Difilter oleh: Topstories

“Main dengan api? Saya hanya menyatakan fakta.”

Ini adalah tanggapan Presiden Ferdinand Marcos Jr. kepada China setelah negara tersebut menyampaikan “protes serius” kepada Filipina terkait pernyataan Marcos bahwa negaranya bisa terseret ke dalam konflik antara Amerika Serikat dan China mengenai Taiwan.

Dalam konferensi pers, Marcos mengaku agak bingung bahwa komentarnya disebut sebagai “main dengan api”.

“Saya tidak tahu apa yang mereka bicarakan. Main dengan api? Saya hanya menyatakan fakta. Kami tidak ingin berperang. Tapi saya pikir jika ada perang atas Taiwan, kami akan terseret masuk suka tidak suka. Bahkan dengan perlawanan,” kata Marcos.

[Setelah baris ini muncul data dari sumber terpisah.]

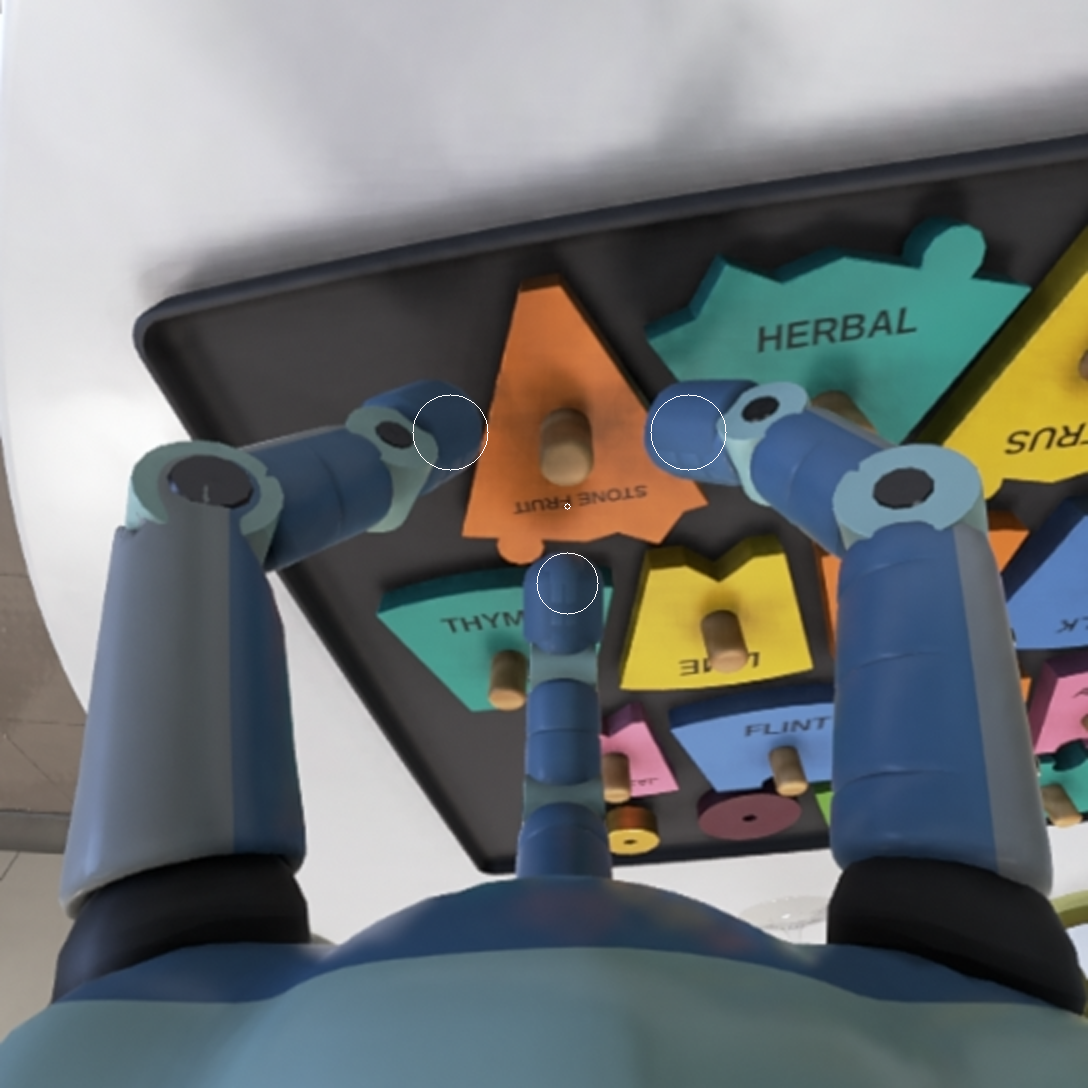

“Kami akan terseret ke dalam kekacauan itu. Apa pun yang Anda lakukan… Mari kita realistis. Harapan bukanlah sebuah rencana. Saya harap itu tidak terjadi,” tambahnya.

Marcos, dalam sebuah wawancara media, menyatakan bahwa “tidak mungkin Filipina bisa menghindar” jika perang skala penuh meletus di Selat Taiwan karena lokasi geografisnya.

Dia juga mengakui keberadaan sekitar 200.000 pekerja Filipina di Taiwan, yang diklaim China sebagai bagian dari wilayahnya.

Ditegaskan bahwa “kedekatan geografis” dan “banyaknya warga Filipina di Taiwan” seharusnya “tidak digunakan sebagai dalih untuk mencampuri urusan internal dan berdaulat negara lain.”

Filipina tidak memiliki hubungan diplomatik resmi dengan Taiwan, sebuah pulau yang memerintah sendiri dan terpisah dari China daratan sejak 1949.

Namun, Filipina menjaga kedutaan de facto di Taiwan, yang disebut Manila Economic and Cultural Office (MECO).

Marcos menekankan bahwa pemerintah Filipina harus bersiap untuk kemungkinan perang.

“Itu yang saya bicarakan. Bagaimana kami mengevakuasi warga kami? Bagaimana kami melindungi mereka jika konflik muncul? Itu dekat dengan kami. Apa yang akan kami lakukan? Kami tidak bisa membiarkan hal-hal terjadi tanpa rencana,” ujarnya.

“Kami harus bertindak. Meskipun keinginan kami sangat kuat untuk menghindari konfrontasi, perang atas Taiwan akan dengan tak terelakkan menarik Filipina ke dalam konflik. Itu yang saya maksud. Saya tidak mengerti kebingungannya,” tambah Marcos.

Selat Taiwan

Selat Taiwan adalah jalur air selebar 180 kilometer yang memisahkan China daratan dan pulau Taiwan. Selama berabad-abad, wilayah ini telah menjadi zona geopolitik dan ekonomi yang signifikan, berfungsi sebagai rute perdagangan utama dan titik fokus ketegangan, terutama sejak Perang Saudara China (1945–1949) ketika pemerintah Nasionalis yang kalah mundur ke Taiwan. Saat ini, kawasan ini tetap menjadi wilayah yang penting secara strategis dan sensitif secara politik, dengan sengketa berkelanjutan mengenai kedaulatan dan hak maritim.

Manila Economic and Cultural Office (MECO)

Manila Economic and Cultural Office (MECO) adalah kantor perwakilan kuasi-resmi Filipina di Taiwan, didirikan pada 1975 setelah Filipina mengalihkan pengakuan diplomatik dari Taipei ke Beijing. MECO memfasilitasi hubungan tidak resmi, mempromosikan pertukaran ekonomi, budaya, dan antarmasyarakat antara kedua pihak. Meski tidak memiliki status diplomatik formal, kantor ini menangani layanan konsuler, perdagangan, dan urusan investasi bagi warga Filipina di Taiwan.